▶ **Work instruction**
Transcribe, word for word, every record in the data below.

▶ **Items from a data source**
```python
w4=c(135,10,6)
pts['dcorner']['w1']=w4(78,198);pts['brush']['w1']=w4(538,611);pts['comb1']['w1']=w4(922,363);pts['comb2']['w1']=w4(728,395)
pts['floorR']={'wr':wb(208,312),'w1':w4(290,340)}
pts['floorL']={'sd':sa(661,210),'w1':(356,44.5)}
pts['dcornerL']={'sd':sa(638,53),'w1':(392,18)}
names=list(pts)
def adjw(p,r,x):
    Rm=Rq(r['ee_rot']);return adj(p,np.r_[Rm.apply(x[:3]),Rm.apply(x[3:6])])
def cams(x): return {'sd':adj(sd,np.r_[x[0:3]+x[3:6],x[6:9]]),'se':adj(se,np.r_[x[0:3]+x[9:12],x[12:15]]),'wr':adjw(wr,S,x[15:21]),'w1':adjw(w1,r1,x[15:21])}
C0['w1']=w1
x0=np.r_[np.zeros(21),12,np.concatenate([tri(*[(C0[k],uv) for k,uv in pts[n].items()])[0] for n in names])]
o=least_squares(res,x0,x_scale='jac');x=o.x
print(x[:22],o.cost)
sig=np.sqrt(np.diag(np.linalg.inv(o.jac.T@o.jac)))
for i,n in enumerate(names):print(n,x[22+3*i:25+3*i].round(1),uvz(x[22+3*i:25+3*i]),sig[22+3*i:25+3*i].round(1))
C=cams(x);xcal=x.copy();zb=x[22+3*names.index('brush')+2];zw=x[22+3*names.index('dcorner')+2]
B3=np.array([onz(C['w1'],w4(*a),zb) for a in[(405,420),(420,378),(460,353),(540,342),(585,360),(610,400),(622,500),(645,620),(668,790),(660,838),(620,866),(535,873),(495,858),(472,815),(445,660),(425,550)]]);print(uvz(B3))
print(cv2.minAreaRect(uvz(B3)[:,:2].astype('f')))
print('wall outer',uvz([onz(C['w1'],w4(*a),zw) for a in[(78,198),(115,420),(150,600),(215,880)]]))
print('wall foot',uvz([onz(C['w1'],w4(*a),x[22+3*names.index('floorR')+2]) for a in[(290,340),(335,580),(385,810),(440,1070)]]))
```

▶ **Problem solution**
```python
w4=c(135,10,6)
pts['dcorner']['w1']=w4(78,198);pts['brush']['w1']=w4(538,611);pts['comb1']['w1']=w4(922,363);pts['comb2']['w1']=w4(728,395)
pts['floorR']={'wr':wb(208,312),'w1':w4(290,340)}
pts['floorL']={'sd':sa(661,210),'w1':(356,44.5)}
pts['dcornerL']={'sd':sa(638,53),'w1':(392,18)}
names=list(pts)
def adjw(p,r,x):
    Rm=Rq(r['ee_rot']);return adj(p,np.r_[Rm.apply(x[:3]),Rm.apply(x[3:6])])
def cams(x): return {'sd':adj(sd,np.r_[x[0:3]+x[3:6],x[6:9]]),'se':adj(se,np.r_[x[0:3]+x[9:12],x[12:15]]),'wr':adjw(wr,S,x[15:21]),'w1':adjw(w1,r1,x[15:21])}
C0['w1']=w1
x0=np.r_[np.zeros(21),12,np.concatenate([tri(*[(C0[k],uv) for k,uv in pts[n].items()])[0] for n in names])]
o=least_squares(res,x0,x_scale='jac');x=o.x
print(x[:22],o.cost)
sig=np.sqrt(np.diag(np.linalg.inv(o.jac.T@o.jac)))
for i,n in enumerate(names):print(n,x[22+3*i:25+3*i].round(1),uvz(x[22+3*i:25+3*i]),sig[22+3*i:25+3*i].round(1))
C=cams(x);xcal=x.copy();zb=x[22+3*names.index('brush')+2];zw=x[22+3*names.index('dcorner')+2]
B3=np.array([onz(C['w1'],w4(*a),zb) for a in[(405,420),(420,378),(460,353),(540,342),(585,360),(610,400),(622,500),(645,620),(668,790),(660,838),(620,866),(535,873),(495,858),(472,815),(445,660),(425,550)]]);print(uvz(B3))
print(cv2.minAreaRect(uvz(B3)[:,:2].astype('f')))
print('wall outer',uvz([onz(C['w1'],w4(*a),zw) for a in[(78,198),(115,420),(150,600),(215,880)]]))
print('wall foot',uvz([onz(C['w1'],w4(*a),x[22+3*names.index('floorR')+2]) for a in[(290,340),(335,580),(385,810),(440,1070)]]))
```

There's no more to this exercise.